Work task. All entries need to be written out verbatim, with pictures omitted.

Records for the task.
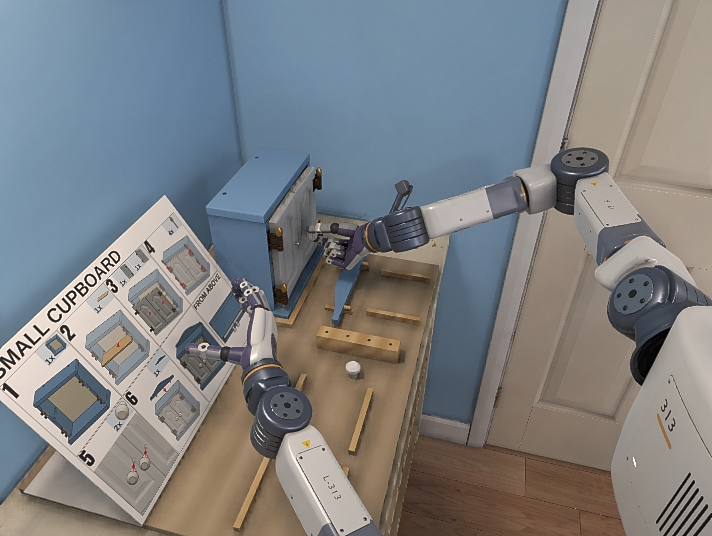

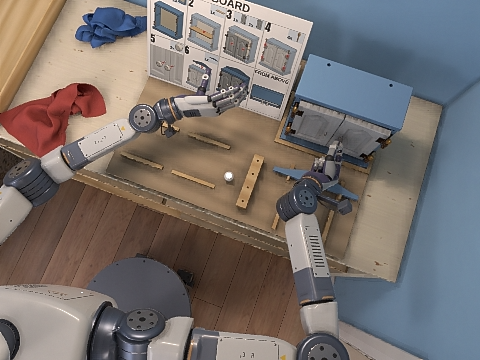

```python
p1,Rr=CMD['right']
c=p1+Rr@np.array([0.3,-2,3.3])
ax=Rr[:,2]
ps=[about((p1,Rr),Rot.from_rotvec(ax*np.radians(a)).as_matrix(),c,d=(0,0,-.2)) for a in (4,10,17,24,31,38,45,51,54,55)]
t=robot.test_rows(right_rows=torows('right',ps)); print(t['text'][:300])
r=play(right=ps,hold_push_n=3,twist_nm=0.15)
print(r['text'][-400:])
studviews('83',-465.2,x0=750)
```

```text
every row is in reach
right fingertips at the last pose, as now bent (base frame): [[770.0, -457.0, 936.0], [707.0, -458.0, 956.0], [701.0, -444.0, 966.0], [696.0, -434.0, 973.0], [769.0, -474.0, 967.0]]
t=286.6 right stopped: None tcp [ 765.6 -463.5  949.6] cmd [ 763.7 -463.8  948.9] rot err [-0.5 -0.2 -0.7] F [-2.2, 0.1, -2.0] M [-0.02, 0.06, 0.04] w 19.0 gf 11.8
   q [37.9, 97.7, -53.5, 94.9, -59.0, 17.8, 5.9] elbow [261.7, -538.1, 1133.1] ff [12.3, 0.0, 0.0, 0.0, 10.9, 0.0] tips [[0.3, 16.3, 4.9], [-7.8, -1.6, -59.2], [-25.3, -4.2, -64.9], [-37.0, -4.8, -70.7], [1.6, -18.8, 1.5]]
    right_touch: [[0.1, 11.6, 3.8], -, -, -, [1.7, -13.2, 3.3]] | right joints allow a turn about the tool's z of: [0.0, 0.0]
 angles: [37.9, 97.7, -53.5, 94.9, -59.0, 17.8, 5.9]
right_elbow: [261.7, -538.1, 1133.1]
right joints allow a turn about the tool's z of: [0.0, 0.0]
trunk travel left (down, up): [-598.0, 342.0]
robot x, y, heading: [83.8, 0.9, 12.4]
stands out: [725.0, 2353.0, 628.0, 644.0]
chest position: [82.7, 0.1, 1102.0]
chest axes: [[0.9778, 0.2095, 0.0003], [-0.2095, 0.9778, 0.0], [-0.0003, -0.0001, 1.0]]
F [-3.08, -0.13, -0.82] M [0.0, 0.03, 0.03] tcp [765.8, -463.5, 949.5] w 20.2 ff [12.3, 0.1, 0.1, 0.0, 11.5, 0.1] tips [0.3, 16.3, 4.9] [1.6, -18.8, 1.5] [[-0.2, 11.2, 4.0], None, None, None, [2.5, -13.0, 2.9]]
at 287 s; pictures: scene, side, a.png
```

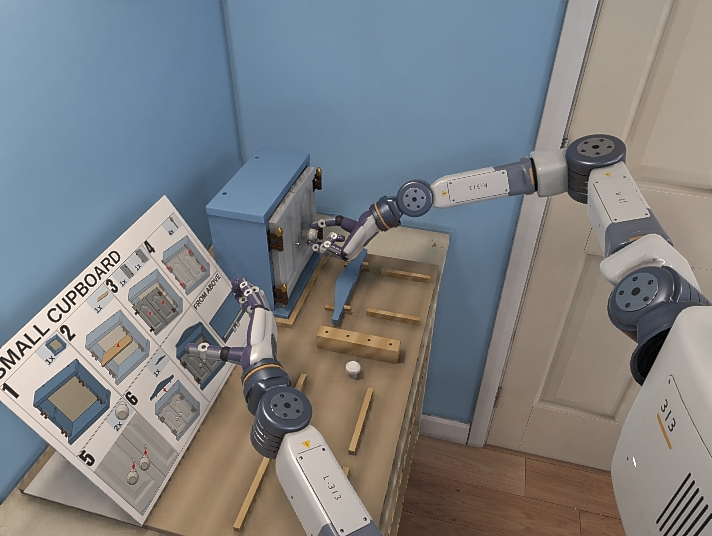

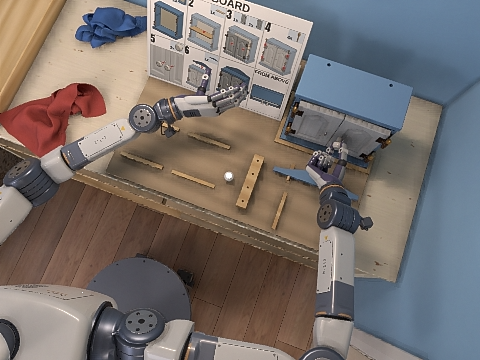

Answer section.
```python
p1,Rr=CMD['right']
c=p1+Rr@np.array([0.3,-2,3.3])
ax=Rr[:,2]
ps=[about((p1,Rr),Rot.from_rotvec(ax*np.radians(a)).as_matrix(),c,d=(0,0,-.2)) for a in (4,10,17,24,31,38,45,51,54,55)]
t=robot.test_rows(right_rows=torows('right',ps)); print(t['text'][:300])
r=play(right=ps,hold_push_n=3,twist_nm=0.15)
print(r['text'][-400:])
studviews('83',-465.2,x0=750)
```

```text
every row is in reach
right fingertips at the last pose, as now bent (base frame): [[770.0, -457.0, 936.0], [707.0, -458.0, 956.0], [701.0, -444.0, 966.0], [696.0, -434.0, 973.0], [769.0, -474.0, 967.0]]
t=286.6 right stopped: None tcp [ 765.6 -463.5  949.6] cmd [ 763.7 -463.8  948.9] rot err [-0.5 -0.2 -0.7] F [-2.2, 0.1, -2.0] M [-0.02, 0.06, 0.04] w 19.0 gf 11.8
   q [37.9, 97.7, -53.5, 94.9, -59.0, 17.8, 5.9] elbow [261.7, -538.1, 1133.1] ff [12.3, 0.0, 0.0, 0.0, 10.9, 0.0] tips [[0.3, 16.3, 4.9], [-7.8, -1.6, -59.2], [-25.3, -4.2, -64.9], [-37.0, -4.8, -70.7], [1.6, -18.8, 1.5]]
    right_touch: [[0.1, 11.6, 3.8], -, -, -, [1.7, -13.2, 3.3]] | right joints allow a turn about the tool's z of: [0.0, 0.0]
 angles: [37.9, 97.7, -53.5, 94.9, -59.0, 17.8, 5.9]
right_elbow: [261.7, -538.1, 1133.1]
right joints allow a turn about the tool's z of: [0.0, 0.0]
trunk travel left (down, up): [-598.0, 342.0]
robot x, y, heading: [83.8, 0.9, 12.4]
stands out: [725.0, 2353.0, 628.0, 644.0]
chest position: [82.7, 0.1, 1102.0]
chest axes: [[0.9778, 0.2095, 0.0003], [-0.2095, 0.9778, 0.0], [-0.0003, -0.0001, 1.0]]
F [-3.08, -0.13, -0.82] M [0.0, 0.03, 0.03] tcp [765.8, -463.5, 949.5] w 20.2 ff [12.3, 0.1, 0.1, 0.0, 11.5, 0.1] tips [0.3, 16.3, 4.9] [1.6, -18.8, 1.5] [[-0.2, 11.2, 4.0], None, None, None, [2.5, -13.0, 2.9]]
at 287 s; pictures: scene, side, a.png
```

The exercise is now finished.